A National Survey of Tenant Protections
Housing is a Fundamental Need
For renters, that need is met by multifamily property owners, and to a lesser extent, public housing authorities that provide rental housing. The relationship between these property owners (landlords) and renters (tenants) — and the obligations they have to each other — impact not just property owners and renters, but also local, state, and national economies, and rental market dynamics overall. Federal, state and local governments have sought to establish standards in landlord tenant relations and practices through a range of laws that provide various tenant protections, balancing the interests of landlords and tenants while maintaining a stable rental housing system.

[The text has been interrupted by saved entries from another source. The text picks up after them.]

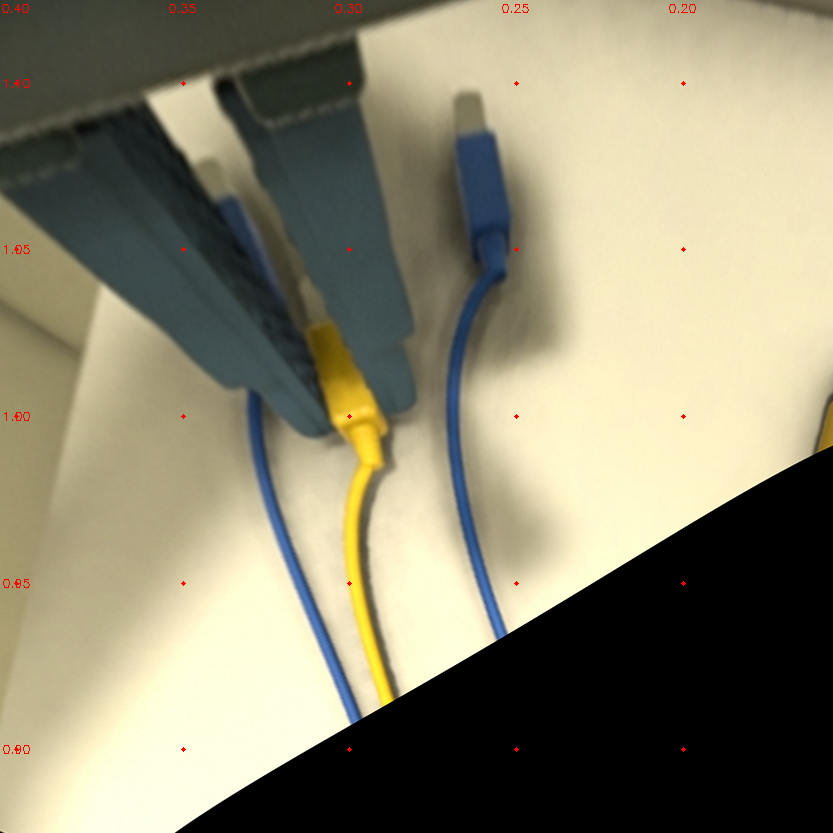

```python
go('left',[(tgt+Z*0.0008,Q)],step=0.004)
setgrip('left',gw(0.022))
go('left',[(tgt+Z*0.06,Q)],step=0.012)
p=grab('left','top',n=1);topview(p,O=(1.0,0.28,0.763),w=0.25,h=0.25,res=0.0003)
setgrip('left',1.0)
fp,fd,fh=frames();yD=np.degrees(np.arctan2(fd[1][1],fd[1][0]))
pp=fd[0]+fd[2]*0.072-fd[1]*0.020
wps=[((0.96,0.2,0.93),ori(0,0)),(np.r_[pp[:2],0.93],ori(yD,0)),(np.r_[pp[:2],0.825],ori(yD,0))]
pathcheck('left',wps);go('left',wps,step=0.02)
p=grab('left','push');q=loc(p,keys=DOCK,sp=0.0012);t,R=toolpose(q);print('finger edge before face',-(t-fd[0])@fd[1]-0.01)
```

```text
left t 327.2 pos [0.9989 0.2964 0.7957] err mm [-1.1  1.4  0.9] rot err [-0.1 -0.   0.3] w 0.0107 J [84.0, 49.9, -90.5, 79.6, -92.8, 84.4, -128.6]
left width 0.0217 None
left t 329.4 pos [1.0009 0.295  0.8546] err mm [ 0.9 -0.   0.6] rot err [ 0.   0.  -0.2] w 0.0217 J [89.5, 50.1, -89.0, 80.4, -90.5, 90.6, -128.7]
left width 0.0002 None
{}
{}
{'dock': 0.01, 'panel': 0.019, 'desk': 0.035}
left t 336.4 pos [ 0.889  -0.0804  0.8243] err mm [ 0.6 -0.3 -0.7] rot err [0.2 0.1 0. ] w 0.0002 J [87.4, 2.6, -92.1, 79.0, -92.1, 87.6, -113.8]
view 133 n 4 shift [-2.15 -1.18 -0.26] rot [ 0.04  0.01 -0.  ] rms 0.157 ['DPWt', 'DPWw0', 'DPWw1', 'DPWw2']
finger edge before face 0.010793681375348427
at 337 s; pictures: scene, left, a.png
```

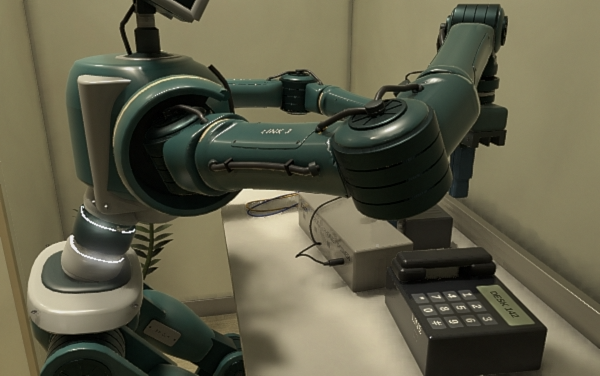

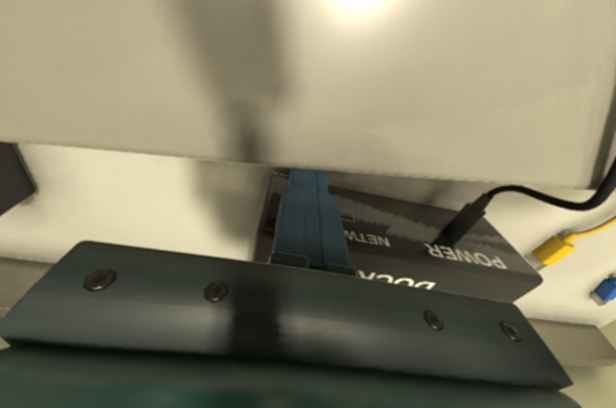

Surveying Tenant Protections
In this paper, we compiled a list of 18 tenant protection questions and surveyed the state-level landlord-tenant statutes in all 50 states, DC and Guam to determine how these tenant protections are treated under the law across the country. We grouped our research questions into five focus areas covering different parts of the renting experience, including tenant screening, rent payments and security deposits, habitability and retaliation, pre-eviction protections and certain aspects of the eviction process.
Primary Findings
The laws that govern the landlord tenant relationship vary greatly from state to state, creating different levels of tenant protections and a complex legal framework that must be navigated by both landlords and tenants alike. Our findings demonstrate the extensive diversity of state approaches to landlord tenant laws, with some states showing unique, highly nuanced ways of governing their landlord tenant interactions.
We found that some tenant protections were more common across states, such as the 44 states that prohibit landlord retaliation against tenants who exercise their legal rights. Other state-wide protections were rare, such as a tenant's right to counsel during an eviction proceeding, which is granted in three states, or laws that prohibit the landlord's use of certain information when screening tenants, which seven states have.
We intend this survey to be a useful tool for anyone in the industry interested in landlord-tenant relations and landlord-tenant law.